Lei dice: — Perderlo è quasi come diventare impotente, non è così, Duv? Penetrare in una mente e scoprire che non riesci a connettere… Una volta, dicevi che per te era un’estasi. Questo fluire di informazioni, quest’esperienza sostitutiva. E adesso non la provi più come prima, o addiritura ne sei privo. La tua mente non ce la fa più. La vedi anche tu in questo modo, quasi una metafora sessuale?

— Certe volte. — Le verso dell’altro vino. Per qualche minuto restiamo in silenzio, rimpinzandoci di spaghetti, scambiandoci larghi sorrisi, tentativi di aggancio. Sento quasi del calore verso di lei. Un senso di perdono per tutti quegli anni durante i quali mi ha trattato come un fenomeno da circo. «Duv, sporco fottuto, stattene fuori dalla mia testa oppure ti ammazzo! Voyeur. Ficcanaso. Stai alla larga, spione, stai alla larga.» Lei non aveva voluto che incontrassi il suo fidanzato. Temeva che gli dicessi dei suoi altri uomini, suppongo. «Mi piacerebbe, qualche giorno, trovarti morto nel canale, Duv, con tutti i miei segreti che imputridiscono dentro di te.» Tanto tempo fa. Forse adesso, Jude, noi ci amiamo l’un l’altro un pochino. Poco, poco. Però c’è da dire che tu ami me più di quanto io amo te.

— Non mi eccito più — dice lei improvvisamente. — Tu lo sai, ero solita venire sempre, praticamente ogni volta. L’autentica Hot Pants Kid, io. Però, circa cinque anni fa è successo qualcosa, all’incirca quando il mio matrimonio cominciò a frantumarsi. Un corto circuito giù, qui dentro. Cominciai a venire ogni cinque volte, ogni dieci volte. Sentivo che la capacità di rispondere mi scappava via. Giacevo là aspettando che succedesse, e, naturalmente, questo fatto tutte le volte lo spegneva. Alla fine non riuscii più a venire, proprio per niente. Anche adesso non ci riesco più. Non più negli ultimi tre anni.
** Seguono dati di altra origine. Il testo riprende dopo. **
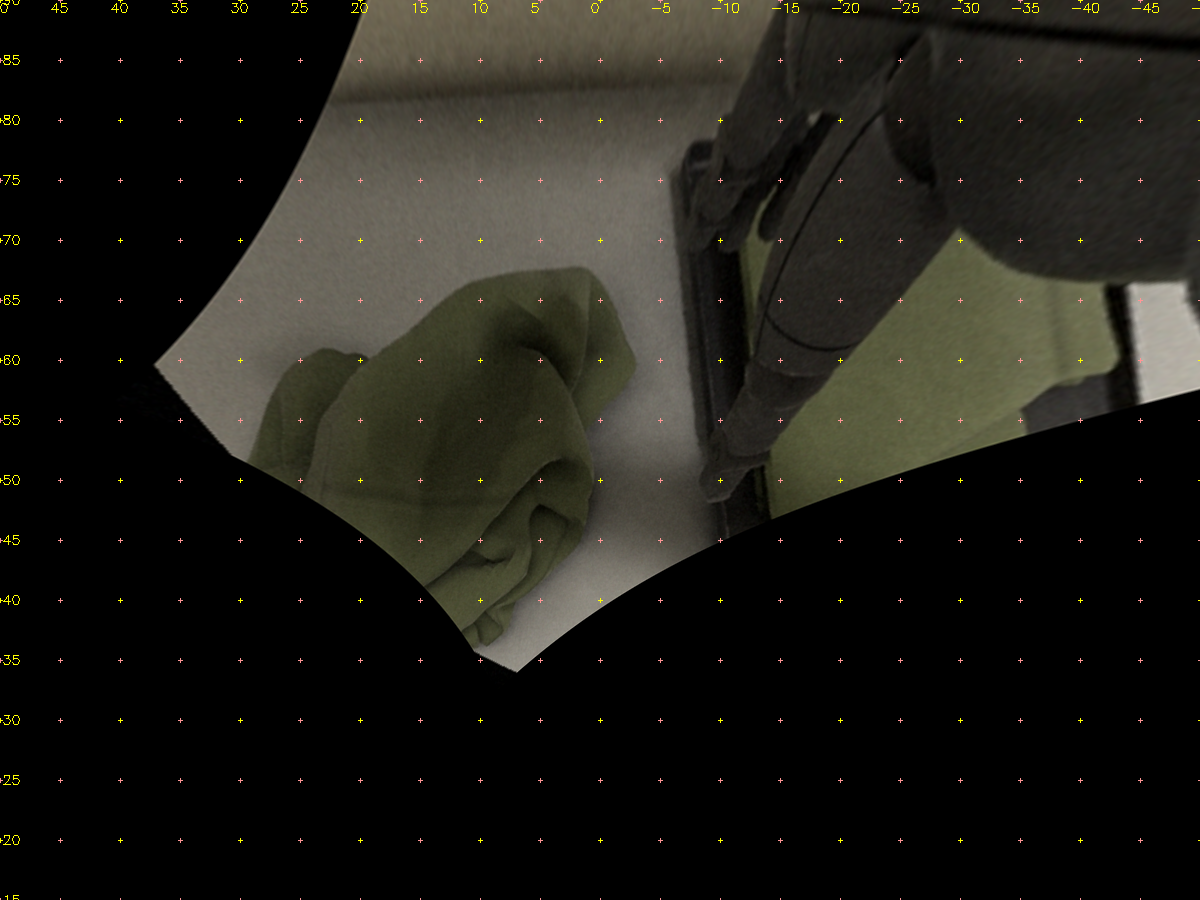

Sono stata a letto forse con un centinaio di uomini dopo il divorzio, concedendomi chissà quante volte, e neanche uno mi ha portata all’orgasmo, eppure alcuni di loro erano degli stalloni, dei tori veri e propri. Questa è una delle cose che Karl sta cercando di far funzionare in me. Per questo, Duv, io so che cosa si prova. Che cosa tu stai attraversando. Perdere il tuo migliore strumento per entrare in contatto con gli altri. Perdere gradatamente contatto con te stesso. Diventare un estraneo nella tua stessa mente. — Lei sorride. — E tu riesci a capire me? Le difficoltà che io devo aver avuto a letto?

Restò lì incerto, per un po’. Quello sguardo gelido nei suoi occhi la porta lontano. L’aggressività. Il risentimento che prova. Anche quando tenta di riuscire amabile, non riesce a trattenersi dall’odiare. Com’è fragile la nostra relazione! Siamo chiusi a chiave in una specie di rapporto di matrimonio, Judith e io, un antico matrimonio andato in fumo, tenuto in piedi coi punteruoli. Che inferno, però! — Sì — le rispondo. — Ti capisco.

— Lo pensavo. Tu non hai mai smesso di sondarmi. — Adesso il suo sorriso è allegria intrisa a odio. Lei è contenta che io stia perdendolo. È sollevata. — Io resto sempre completamente aperta a te, Duv.

— Non dartene pensiero, non lo resterai più molto a lungo. — Accidenti a te, cagna sadica! Accidenti a te bellissima rompiballe! E tu saresti tutto quello che io ho. — Che ne dici di prendere ancora un po’ di spaghetti, Jude? — Sorella. Sorella. Sorella.